Yoga does help us “empty the mind,” as Diamant states, and to quiet the egoic self while we open to experience something bigger. Yet, I find that it can be meaningful if we also “fill” our awareness with positive Jewish teachings and imagery in those very moments because the resonance of the deeper spiritual teachings have a chance to be conveyed without the chatter that accompanies the “Jewish committee meeting” mind state to which Diamant refers.

For example, yoga is a means through which I can come to “sit in the House of God,” as it says in Psalm 27 (a psalm Jews recite daily during this month of Elul as we prepare for the New Year ahead). I know of no other way to “sit in the House of God” than to start with where I actually am and to pay attention. Cultivating this kind of awareness on the yoga mat is strengthened mightily when I can bring to my conscious intention that I desire as to “sit” not just with myself, but with God, in “God’s House.” That awareness stirs my soul to attention even as I am highly aware of the placement of the ankle bones and the inner arch of the feet in a simple seated pose.

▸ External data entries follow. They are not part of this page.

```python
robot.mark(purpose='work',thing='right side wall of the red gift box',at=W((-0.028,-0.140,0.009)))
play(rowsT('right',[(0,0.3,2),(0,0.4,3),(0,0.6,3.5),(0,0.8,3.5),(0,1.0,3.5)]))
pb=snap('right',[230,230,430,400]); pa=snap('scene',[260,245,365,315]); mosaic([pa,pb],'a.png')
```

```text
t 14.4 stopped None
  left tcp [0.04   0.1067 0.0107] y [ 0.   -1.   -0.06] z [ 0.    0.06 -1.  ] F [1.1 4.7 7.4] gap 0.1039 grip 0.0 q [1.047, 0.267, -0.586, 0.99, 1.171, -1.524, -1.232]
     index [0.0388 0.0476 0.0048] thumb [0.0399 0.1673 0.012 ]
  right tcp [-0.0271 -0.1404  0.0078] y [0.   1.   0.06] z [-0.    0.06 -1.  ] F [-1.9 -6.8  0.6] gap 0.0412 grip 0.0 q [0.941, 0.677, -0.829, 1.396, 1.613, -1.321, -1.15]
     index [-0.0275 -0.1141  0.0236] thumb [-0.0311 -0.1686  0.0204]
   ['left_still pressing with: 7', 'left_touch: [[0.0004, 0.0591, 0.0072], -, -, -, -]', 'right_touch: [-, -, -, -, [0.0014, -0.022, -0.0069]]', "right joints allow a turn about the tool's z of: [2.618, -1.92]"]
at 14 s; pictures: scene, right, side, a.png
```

In this integrative kind of moment, “Asana” and “Adonai” reverberate in meaningful (if silent) discourse, albeit through simultaneous and different vernaculars. My own bodily experience and “language” is the site of that conversation.

Moreover, I believe it is inaccurate to suggest or imply that yoga itself is devoid of intellectual content. In fact, to do yoga safely and effectively, one’s mind is or should be very much engaged. If you are not paying attention to precise details of anatomy and asking yourself questions about the impact of one movement or breath upon the body as a whole, you are not fully engaging the potential of this practice. Yoga practice encourages active, steady inquiry by the practitioner. Yoga-related injuries are much more prone to occur when one is not being intentional in poses, or finding the balance between wilfully muscling into a position, and allowing it to slowly unfold as muscles, nerves and tissues soften and open with time. To strike this balance, you need to be focused, alert and actively inquiring about how your body is responding to a slight movement here or a different way of breathing there.

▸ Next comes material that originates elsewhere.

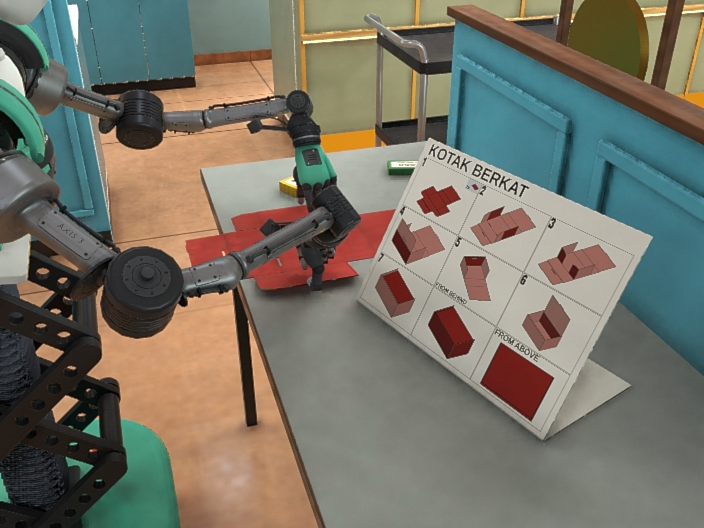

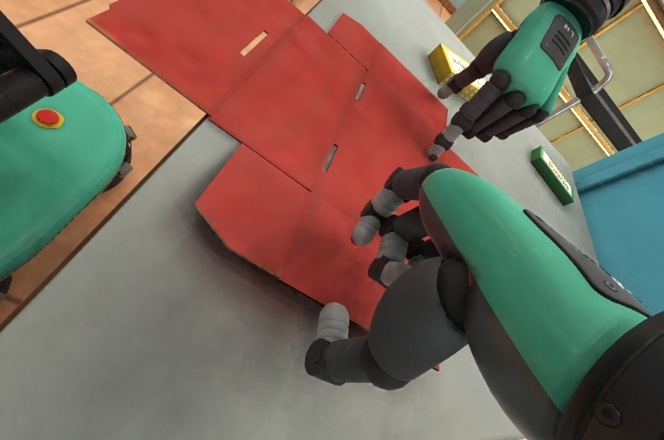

Yoga can help us expand what it is we mean when we say “mind,” including but extending beyond the intellectual mind. Yoga “yokes” or joins the intellectual and the sensory levels of one’s intelligence. It does not privilege one over the other. A yoga teacher’s job, like a rabbi’s or Jewish educator’s, is to offer information and guidance to help a person wake up and come present in a more highly informed way. We do not leave our intelligent, aware selves outside of the yoga studio or off the mat, any more than we would seek to check our intelligent self outside of the beit midrash for serious text study, outside of the synagogue or any other prayer space where we might seek to “sit in the House of God,” or any other place of serious Jewish inquiry. Yoga informed with this Jewish intention of sitting in God’s presence is a highly integrative, highly conscious and intelligent venture.

“B’chol darechecha daeyhu,” “In all your ways, know God,” is a Jewish teaching highly valued in both religious and spiritual circles. It implies that for a person with spiritual or religious intention, every aspect of one’s life is an avenue through which one can wake up. Yoga master BKS Iyengar has written that through yoga you can wake up every cell of the body and that each cell carries within it vast intelligence. As one becomes through this physical practice more aware of and skillfull at partnering with this sacred intelligence running through the body, one is in effect embodying a fuller actualization of the Jewish teaching, “In all your ways [not just some of them, some of the time, as codified in a way you are habituated to], know God.”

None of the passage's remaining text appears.